A memória é cerca de 1000 vezes mais rápida que o disco pelo que se um sistema tiver pouca memória ficará extremamente lento. A memória é a parte do computador mais fácil de actualizar.

É necessário que a motherboard esteja preparada para o tipo de memória. Uma memória mais rápida pode fazer que o computador seja 5 a 10% mais rápido. Em especial se utilizar muitos programas ao mesmo tempo.

Os Mhz estão relacionados com o número de vezes que o computador consegue aceder à memória num segundo.

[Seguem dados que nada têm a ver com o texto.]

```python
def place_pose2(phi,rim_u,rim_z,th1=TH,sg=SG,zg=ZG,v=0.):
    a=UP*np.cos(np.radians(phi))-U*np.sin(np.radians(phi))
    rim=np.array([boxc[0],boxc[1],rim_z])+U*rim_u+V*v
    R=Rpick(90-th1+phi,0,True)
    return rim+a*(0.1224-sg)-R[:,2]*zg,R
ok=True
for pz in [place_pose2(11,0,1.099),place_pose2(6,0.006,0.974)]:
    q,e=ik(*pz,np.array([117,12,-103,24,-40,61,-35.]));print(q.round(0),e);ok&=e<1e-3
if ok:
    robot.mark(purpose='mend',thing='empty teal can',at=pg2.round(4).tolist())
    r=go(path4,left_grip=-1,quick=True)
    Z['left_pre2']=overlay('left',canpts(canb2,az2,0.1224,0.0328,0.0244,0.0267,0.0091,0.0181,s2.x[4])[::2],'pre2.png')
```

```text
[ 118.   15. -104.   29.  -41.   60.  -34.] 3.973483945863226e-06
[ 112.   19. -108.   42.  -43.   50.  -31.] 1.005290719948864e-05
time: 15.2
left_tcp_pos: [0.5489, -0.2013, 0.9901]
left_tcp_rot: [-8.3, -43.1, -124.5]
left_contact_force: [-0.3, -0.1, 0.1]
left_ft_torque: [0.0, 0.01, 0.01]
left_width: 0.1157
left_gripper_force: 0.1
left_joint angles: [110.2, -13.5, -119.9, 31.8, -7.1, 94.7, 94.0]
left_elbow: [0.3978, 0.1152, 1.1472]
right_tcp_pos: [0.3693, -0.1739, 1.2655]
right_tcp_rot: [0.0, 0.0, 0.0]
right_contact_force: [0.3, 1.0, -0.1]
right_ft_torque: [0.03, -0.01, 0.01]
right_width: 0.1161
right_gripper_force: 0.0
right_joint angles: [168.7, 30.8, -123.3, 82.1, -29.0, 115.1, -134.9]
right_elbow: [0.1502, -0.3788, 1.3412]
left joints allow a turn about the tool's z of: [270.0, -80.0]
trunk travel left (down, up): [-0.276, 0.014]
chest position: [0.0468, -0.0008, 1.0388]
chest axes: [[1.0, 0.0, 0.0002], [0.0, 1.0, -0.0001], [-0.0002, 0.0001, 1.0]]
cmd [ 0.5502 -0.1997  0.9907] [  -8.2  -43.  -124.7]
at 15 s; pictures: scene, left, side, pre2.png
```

O que é mais exigente em termos de memória é usar máquinas virtuais onde cada máquina virtual funciona como se fosse um computador diferente. Com 4 gb de RAM poderá ser difícil ter mais que uma máquina virtual em simultâneo.

Circuitos integrados – outras memórias

Existem vários tipos de memória em circuitos integrados:

  • ROM – Contém programas que não podem ser alterados e que se destinam, por exemplo, a testar os vários componentes do computador.
  • CMOS – Contém informação acerca da configuração do computador. A informação pode ser alterada mas não desaparece quando se desliga o computador.
  • RAM cache – Um tipo de memória RAM mais rápida que é usada como uma espécie de “reservatório” para que o processador não fique muito tempo à espera de dados. Os próprios processadores também já têm “caches” internas.

“Motherboard”, placa principal ou placa mãe

O “chipset” está integrado na “Motherboard” que é onde todas as outras placas serão ligadas. Os “bancos de memória” nela existentes determinam o tipo e a quantidade máxima de memória RAM que se pode utilizar, enquanto os “slots” de expansão determinam o número de placas que se podem ligar e de que tipo. Algumas já trazem incluida placas de vídeo, placas de som, placas de rede, etc.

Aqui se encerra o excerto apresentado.